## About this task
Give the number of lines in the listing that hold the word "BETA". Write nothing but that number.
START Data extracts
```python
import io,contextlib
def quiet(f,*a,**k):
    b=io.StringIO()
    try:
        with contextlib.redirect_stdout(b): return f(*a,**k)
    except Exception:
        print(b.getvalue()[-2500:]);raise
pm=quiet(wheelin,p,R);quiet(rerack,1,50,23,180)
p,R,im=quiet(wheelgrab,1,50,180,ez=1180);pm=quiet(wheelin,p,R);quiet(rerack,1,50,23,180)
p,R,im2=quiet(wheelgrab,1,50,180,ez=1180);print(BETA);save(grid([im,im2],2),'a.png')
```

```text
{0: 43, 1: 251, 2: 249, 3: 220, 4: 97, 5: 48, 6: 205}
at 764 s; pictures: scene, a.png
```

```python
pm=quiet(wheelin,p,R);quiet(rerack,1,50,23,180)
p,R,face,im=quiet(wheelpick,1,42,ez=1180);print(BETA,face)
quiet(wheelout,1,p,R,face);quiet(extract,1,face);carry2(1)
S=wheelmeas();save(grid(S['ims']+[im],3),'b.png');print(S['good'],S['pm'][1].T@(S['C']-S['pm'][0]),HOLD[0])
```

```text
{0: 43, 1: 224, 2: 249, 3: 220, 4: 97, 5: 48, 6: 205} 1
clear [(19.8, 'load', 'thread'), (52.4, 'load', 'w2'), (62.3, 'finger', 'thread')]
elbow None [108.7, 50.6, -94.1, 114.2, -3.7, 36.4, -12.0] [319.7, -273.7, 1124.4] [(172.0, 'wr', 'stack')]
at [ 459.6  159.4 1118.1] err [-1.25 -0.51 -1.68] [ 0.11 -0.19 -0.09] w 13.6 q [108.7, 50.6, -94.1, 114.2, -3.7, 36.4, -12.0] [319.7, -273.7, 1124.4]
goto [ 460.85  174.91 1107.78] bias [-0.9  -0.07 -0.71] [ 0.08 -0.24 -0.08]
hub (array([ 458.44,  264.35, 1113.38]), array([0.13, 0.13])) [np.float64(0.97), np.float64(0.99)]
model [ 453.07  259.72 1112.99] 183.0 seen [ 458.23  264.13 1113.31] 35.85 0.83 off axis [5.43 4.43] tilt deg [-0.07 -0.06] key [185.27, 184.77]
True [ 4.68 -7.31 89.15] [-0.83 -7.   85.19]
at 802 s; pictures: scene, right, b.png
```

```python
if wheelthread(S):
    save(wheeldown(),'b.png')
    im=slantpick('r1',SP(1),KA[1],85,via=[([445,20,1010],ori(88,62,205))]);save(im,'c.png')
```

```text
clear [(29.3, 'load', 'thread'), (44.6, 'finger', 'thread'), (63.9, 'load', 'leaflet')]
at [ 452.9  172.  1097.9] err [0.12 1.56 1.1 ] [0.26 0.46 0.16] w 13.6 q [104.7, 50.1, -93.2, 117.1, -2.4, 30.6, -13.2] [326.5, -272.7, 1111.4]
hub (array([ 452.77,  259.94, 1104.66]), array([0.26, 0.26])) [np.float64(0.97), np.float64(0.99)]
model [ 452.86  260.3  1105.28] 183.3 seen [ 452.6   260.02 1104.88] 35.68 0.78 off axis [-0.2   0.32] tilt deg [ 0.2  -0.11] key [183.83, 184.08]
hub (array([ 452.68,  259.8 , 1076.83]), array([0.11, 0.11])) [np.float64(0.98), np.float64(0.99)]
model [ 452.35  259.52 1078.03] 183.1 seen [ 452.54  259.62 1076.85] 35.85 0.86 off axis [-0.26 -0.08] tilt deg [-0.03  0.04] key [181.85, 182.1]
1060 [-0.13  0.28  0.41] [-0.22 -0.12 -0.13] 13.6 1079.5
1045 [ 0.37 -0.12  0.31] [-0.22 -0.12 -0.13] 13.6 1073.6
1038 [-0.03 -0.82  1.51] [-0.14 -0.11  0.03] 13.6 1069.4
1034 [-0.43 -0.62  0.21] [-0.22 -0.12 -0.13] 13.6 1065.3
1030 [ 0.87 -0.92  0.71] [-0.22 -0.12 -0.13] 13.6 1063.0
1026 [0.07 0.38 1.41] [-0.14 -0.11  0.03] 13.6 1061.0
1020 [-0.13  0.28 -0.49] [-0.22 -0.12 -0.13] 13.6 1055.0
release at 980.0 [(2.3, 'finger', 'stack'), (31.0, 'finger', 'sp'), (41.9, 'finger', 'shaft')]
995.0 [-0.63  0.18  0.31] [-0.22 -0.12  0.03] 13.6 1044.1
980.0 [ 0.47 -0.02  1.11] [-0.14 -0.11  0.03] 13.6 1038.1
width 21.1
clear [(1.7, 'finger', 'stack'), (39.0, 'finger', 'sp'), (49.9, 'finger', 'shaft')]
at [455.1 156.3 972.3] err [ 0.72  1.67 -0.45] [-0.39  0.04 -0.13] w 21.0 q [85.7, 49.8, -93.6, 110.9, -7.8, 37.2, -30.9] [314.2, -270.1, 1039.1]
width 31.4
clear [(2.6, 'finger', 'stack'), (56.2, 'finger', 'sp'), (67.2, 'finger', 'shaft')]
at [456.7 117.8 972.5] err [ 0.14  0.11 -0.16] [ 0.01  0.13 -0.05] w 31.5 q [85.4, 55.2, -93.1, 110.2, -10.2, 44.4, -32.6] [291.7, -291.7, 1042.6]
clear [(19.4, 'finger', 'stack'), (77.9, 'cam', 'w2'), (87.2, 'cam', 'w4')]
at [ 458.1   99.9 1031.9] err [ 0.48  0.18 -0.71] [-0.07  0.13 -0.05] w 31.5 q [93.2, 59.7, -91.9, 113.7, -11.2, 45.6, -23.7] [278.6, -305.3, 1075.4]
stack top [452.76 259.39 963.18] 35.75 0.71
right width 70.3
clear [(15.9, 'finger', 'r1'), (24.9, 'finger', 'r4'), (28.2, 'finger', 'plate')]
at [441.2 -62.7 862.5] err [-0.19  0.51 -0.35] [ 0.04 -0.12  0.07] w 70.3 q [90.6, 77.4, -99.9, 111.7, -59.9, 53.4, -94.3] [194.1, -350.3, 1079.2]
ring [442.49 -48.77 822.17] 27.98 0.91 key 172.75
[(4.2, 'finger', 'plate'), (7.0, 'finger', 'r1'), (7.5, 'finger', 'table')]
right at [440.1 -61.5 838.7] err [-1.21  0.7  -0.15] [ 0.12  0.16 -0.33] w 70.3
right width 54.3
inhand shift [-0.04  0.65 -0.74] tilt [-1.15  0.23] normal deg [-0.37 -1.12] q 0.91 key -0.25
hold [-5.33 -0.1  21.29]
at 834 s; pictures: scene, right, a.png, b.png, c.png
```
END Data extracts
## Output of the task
2